ヤフーとプラス、アスクル岩田社長らの再任反対で議決権行使と発表

ヤフーとプラス、アスクル岩田社長らの再任反対で議決権行使と発表

独立社外取締役3人も、退任が事実上確定

※ヤフーに続いてプラスも議決権行使を発表したため、本日午後配信した記事を差し替えました

ヤフーとは7月24日、資本・業務提携しているアスクルが定時株主総会を8月2日開くのに際し、同社の岩田彰一郎社長の取締役再任に反対する議決権を行使したと発表した。

ヤフーは理由について「低迷する業績の早期回復、経営体制の若返り、アスクルの中長期的な企業価値向上、株主共同利益の最大化の観点から抜本的な変革が必要と判断した」と説明している。

また、独立社外取締役の戸田一雄、宮田秀明、斉藤惇の3氏についても「業績低迷の理由である岩田社長を任命した責任など総合的な判断」を理由に、再任反対の議決権行使を行ったと明らかにした。

アスクルはヤフーに対し、アスクルの個人向けインターネット通販「LOHACO(ロハコ)」の成長を図るという目的を達成する見込みが厳しくなったことなどを理由に、資本・業務提携の解消に向けた交渉を求めているが、ヤフーは「提携見直しは不要」として応じる構えを見せていない。

併せて、ヤフーに次いでアスクルの第2位株主となっているプラスも7月24日、ヤフーと同じく、アスクルの定時株主総会を前に、岩田社長と独立社外取締役3人の再任に反対する議決権行使を実施したと開示した。

プラスはその背景として、岩田氏は「業績低迷の責任などの理由から」と強調。独立社外取締役3人は「ロハコ事業成長の観点で最も重要なパートナーであるヤフーとの業務・資本提携関係の見直しという意見を出し、アスクルの企業価値を著しく損ねる可能性のあった独立社外取締役3氏の信任が難しいと判断した」と厳しく批判している。

現在はヤフーがアスクル株式の約45%(議決権ベース)、アスクルも1割超をそれぞれ保有しており、両社が反対で足並みを完全にそろえたことで岩田氏は定時株主総会で取締役再任を否決され、社長退任を強いられることが事実上確定した。

ヤフーやプラスとアスクルの関係は回復が見込めないほどの悪化が決定的となった。
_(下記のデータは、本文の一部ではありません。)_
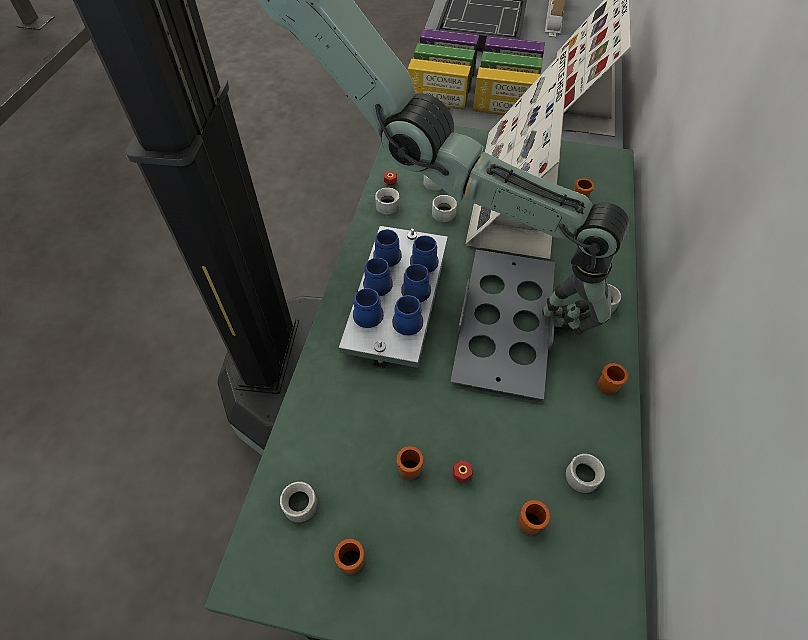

今後はアスクルがヤフーに対し、提携契約の中に盛り込まれている、事業の独立性確保などで違反があった場合はアスクルが自社株式を売り渡すようヤフーに請求できる「株式売り渡し条項」を行使するかどうかが焦点となりそうだ。行使を決めた場合は法廷闘争に持ち込まれる可能性もあり、対立が長期化する恐れが出てきた。

「現体制維持と保身の行動」と強い不快感

また、プラスは再任反対の議決権行使に関する発表の中で、岩田社長が記者会見などで、プラスの今泉公二社長(アスクル社外取締役)が「ヤフーに利用された可能性は大いにあり得る」と発言していたことに言及。「憶測に基づく話をされている点について、大変残念に思っている」と非難した。

加えて、アスクルがヤフーとプラス両社の議決権行使に関する意向表明後にヤフーとの提携解消に動いた点に対し「担当取締役が本件発覚後の記者会見の場ですらロハコ事業での連携を含むヤフーとのシナジーを強調されていたことと相反しており、アスクルの業績の維持・向上のためではなく、岩田社長による現体制維持と保身のための行動にほかならないと捉えている。それを適切に是正できなかった独立社外取締役各位の姿勢は、少数株主の立場からしても遺憾であったことを付言する」と明言。アスクルサイドの動きに強い不快感を表明した。